The pathophysiology of systemic lupus erythematosus (SLE or lupus)

Lupus is a disease that is characterized by autoimmunity that destroys cells of the body. More specifically, the pathophysiology of SLE results in the destruction of the connective tissue that is important in linking organs. The disease mostly affects the following parts of the body:

  • The heart
  • Joints
  • Kidneys
  • Skin
  • Blood vessels
  • Liver

There is a consensus among scientists that lupus is initiated by factors that are environmental-based, but which are not well understood. The environmental stimuli cause destruction of cells, exposing their components such as DNA and cell proteins. B-lymphocytes are sensitized to secrete antibodies that are aimed at destroying nuclear-related components (Sherwood, 2011). Antibody-antigen complexes surround and damage blood vessels in diverse organs of the body. Compensatory events are initiated to replace the number of destroyed cells (Huether & McCcance, 2012). However, maladaptive responses characterize the disease. They are the following:

  • Increased rate of cell killing
  • Fas is highly expressed on the surface of B and T cells
  • Increased necrosis with regard to T lymphocytes

Criteria 2: How the pathophysiology and maladaptive responses of HIV and SLE differ

HIV/AIDS is characterized by two stages that have different effects and symptoms. On the other hand, SLE does not have phases. Patients suffering from AIDS have diminished levels of T cells while patients presenting with SLE have normal levels of T cells. However, B cells are involved in responding to autoimmunity. While a virus initiates the pathophysiology of HIV/AIDS, the pathophysiology of SLE is caused by programmed cell death. It is important to note that maladaptive responses in HIV/AIDS lead to the excessive killing of body cells. On the other hand, immune responses in patients suffering from lupus results in reduced ability of the body to destroy immune responses that harm the body (Huether & McCcance, 2012).

Criteria 3: How behavior might impact the pathophysiology of SLE and HIV/AIDS

Behavioral factor plays a critical role in HIV/AIDS. Unprotected sex behavior increases the chances of contracting the virus.

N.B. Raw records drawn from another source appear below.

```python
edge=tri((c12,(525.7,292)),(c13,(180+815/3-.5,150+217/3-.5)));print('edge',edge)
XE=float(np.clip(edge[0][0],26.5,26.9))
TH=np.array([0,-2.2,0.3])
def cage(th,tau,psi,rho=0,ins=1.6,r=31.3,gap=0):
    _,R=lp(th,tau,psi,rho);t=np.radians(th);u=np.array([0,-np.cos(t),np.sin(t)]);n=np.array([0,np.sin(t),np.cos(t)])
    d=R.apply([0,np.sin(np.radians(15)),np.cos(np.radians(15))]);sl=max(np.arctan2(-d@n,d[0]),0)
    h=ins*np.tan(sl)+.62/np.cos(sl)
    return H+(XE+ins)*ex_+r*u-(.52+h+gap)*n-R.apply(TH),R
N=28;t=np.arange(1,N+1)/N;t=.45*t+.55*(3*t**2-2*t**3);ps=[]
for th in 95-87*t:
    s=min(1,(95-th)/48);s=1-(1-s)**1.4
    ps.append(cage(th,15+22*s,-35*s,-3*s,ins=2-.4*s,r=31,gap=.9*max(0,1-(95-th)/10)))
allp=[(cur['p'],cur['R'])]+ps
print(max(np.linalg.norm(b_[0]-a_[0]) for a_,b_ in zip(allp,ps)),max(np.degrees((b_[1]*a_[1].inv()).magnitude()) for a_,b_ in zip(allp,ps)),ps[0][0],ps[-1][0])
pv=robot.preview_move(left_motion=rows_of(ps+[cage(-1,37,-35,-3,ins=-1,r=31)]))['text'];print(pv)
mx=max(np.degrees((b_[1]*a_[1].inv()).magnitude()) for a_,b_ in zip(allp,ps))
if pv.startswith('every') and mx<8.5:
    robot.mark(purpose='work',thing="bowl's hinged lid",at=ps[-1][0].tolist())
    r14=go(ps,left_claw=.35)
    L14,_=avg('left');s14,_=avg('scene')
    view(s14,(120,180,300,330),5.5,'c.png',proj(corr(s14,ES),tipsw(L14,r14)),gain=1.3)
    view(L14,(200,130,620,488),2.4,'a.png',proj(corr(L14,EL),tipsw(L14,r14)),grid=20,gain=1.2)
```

Positive behavior and attitude are important in ensuring that HIV patients live a normal life, which could imply the correct use of drugs and adoption of healthy dietary approaches. With regard to SLE, behavior is essential in helping patients to live longer (Huether & McCcance, 2012). Positive attitudes would encompass patients adopting strict medication schedules and avoiding prolonged exposures to sunlight.

Conclusion

It is apparent that maladaptive responses in the body can lead to undesired effects. The pathophysiology and maladaptive responses of HIV and SLE are different, but their modes of presentation could also differ among different patients. Behavioral factor can affect the pathophysiology of HIV and SLE.

References

Chinen, J., & Shearer, W. T. (2002). Molecular virology and immunology of HIV infection. Journal of Allergy and Clinical Immunology, 110(2), 189-198. Web.

Huether, S. E., & McCcance, K. L. (2012). Understanding pathophysiology (Laureate custom ed.). St. Louis, MO: Mosby. Web.

Sherwood, L. (2011). Human physiology: from cells to systems. Boston, MA: Cengage Learning. Web.